EGYPT: This is What Democracy Looks Like!

by Clay Claiborne

It’s democracy. You know, democracy doesn’t come from the top. It comes from the bottom. Democracy is not what governments do. It’s what people do. — Howard Zinn

For the second time since the beginning of the Egyptian Revolution on 25 January 2011, the Supreme Council of the Armed Forces has been able to maintain its leadership position in the Egyptian state by ceding to the demands of the people and ousting an unpopular president.

Victory Celebrations in Tahrir Square, Cairo | 3 July 2013

Victory Celebrations in Tahrir Square, Cairo | 3 July 2013

In February 2011, the Egyptian people filled Tahrir Square and many other protest venues throughout Egypt to demand an end to the 30 year Mubarak regime. As those 18 days passed and the people showed their resolve not to be governed in the old way, the Army, with the support of its neo-liberal US backers, refused Murabak’s orders to make war on its own people, as the armies of Qaddafi and Assad would latter do, and instead offered a compromise, democratic elections resulting in a new president, that allowed the Army, the real seat of power in Egypt, to hold on to that power.

The US imperialists and neo-liberals of all stripes prefer liberal democracy to dictatorship because while the capitalist still maintain their control, the working masses have a greater buy-in if they feel they have had the opportunity to elected their leadership every four or so years.

And while they may demand liberal democracy for themselves, in this region, they have been all too happy to work with dictators like Mubarak, Assad, Qaddafi, Saleh, or Ben Ali….as long as it lasted.

Seeing that the Arabs have risen up and will no longer accept that, their hope is to replace these dictatorships with “representative” democracies of the US or European type, bourgeoisie democracies, which have proven to be the most stable form of state for imperialist exploitation.

That is because periodic elections are suppose to give the ordinary citizen the illusion that they are really the masters of their own fate. The way it is suppose to work is, say every four years, the people are subjected to a massive dog-n-pony show by the major political parties and the media, from this they select new leaders. Once the leaders get in there, by hook or crook, they are suppose to be free to go back on their promises and the people are suppose to put up with it for four years or until the next dog and pony show of elections.

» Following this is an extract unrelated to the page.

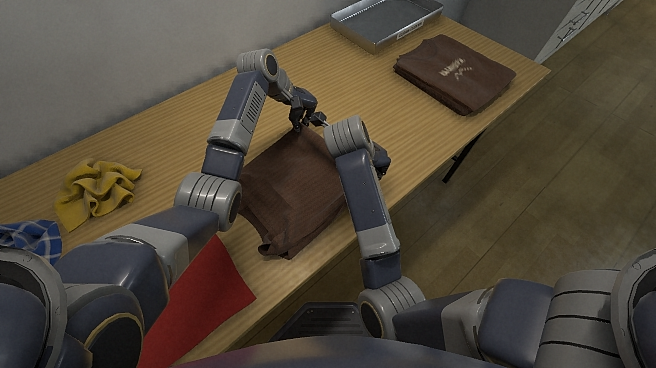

Meanwhile, behind the scenes, it is business as usual with the usual suspects running things.

That is why bourgeois democracy is so stable and so preferred by the capitalist class.

Because they had the most developed political organization to emerge from Mubarak’s police state conditions, and because Egyptians were in the “anyone but the old regime mode” the Muslim Brotherhood was in a good position to sweep the first elections.

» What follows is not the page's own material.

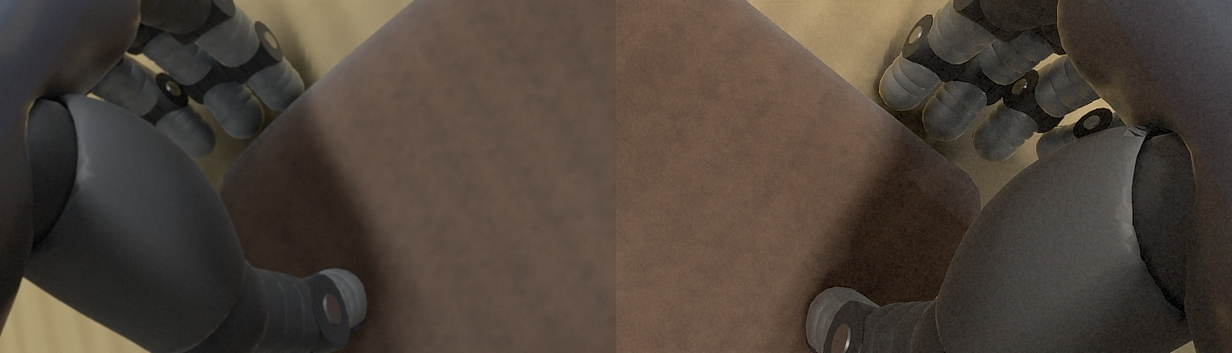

Mohamed Morsi barely won the election based on his promise to built an inclusive government. Then he went back on his word. For bourgeois leaders that is Politics 101. The people are suppose to put up with it. To do anything else is to violate the rules of liberal democracy which is actually another from of dictatorship, as we can see in the US.

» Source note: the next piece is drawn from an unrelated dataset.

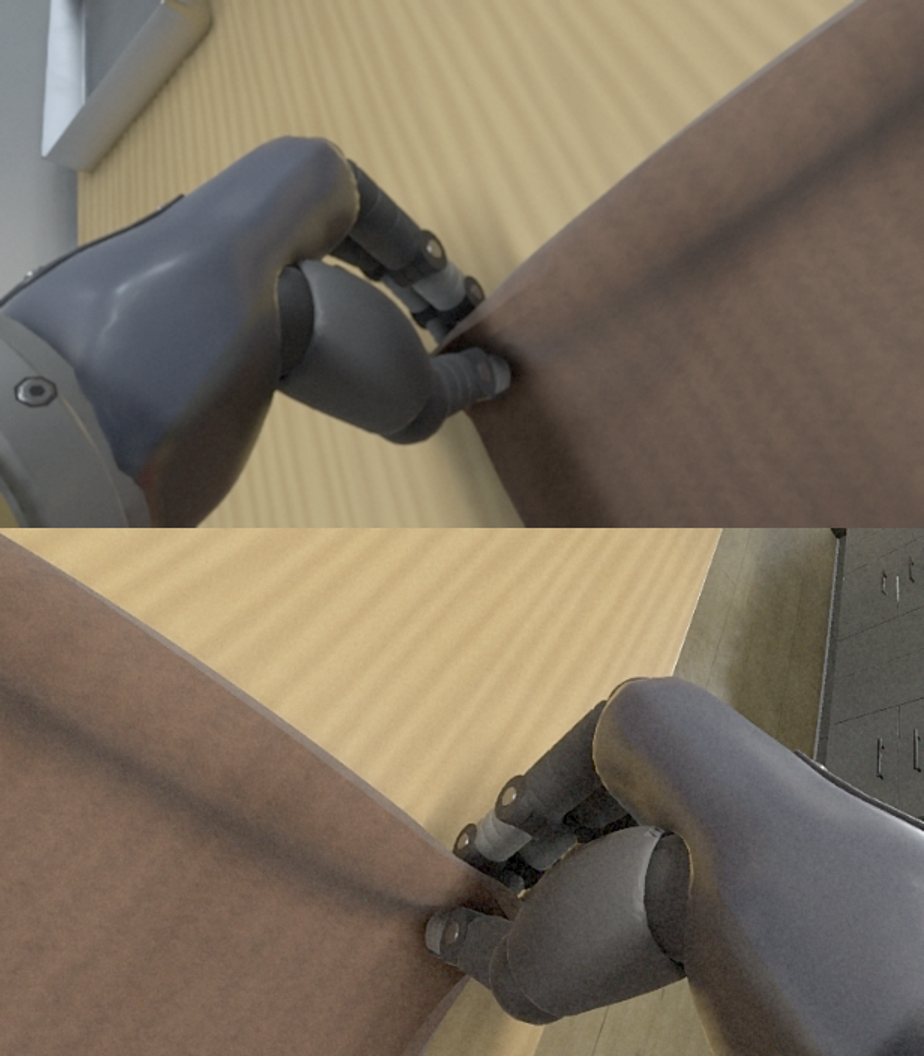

What the Egyptian people did yesterday was an example of real democracy, people’s democracy, the kind that won’t put off the struggle for freedom and justice until the next election.

What the Egyptian people did yesterday was to show that the Egyptian Revolution, far from over, as claimed by many a pundit, has only just begun.

Source: Linux Beach

About tahriricn

bringing together anarchist perspectives from the Middle East, North Africa and Europe

Posted on July 5, 2013, in North Africa and tagged , . Bookmark the permalink. Leave a comment.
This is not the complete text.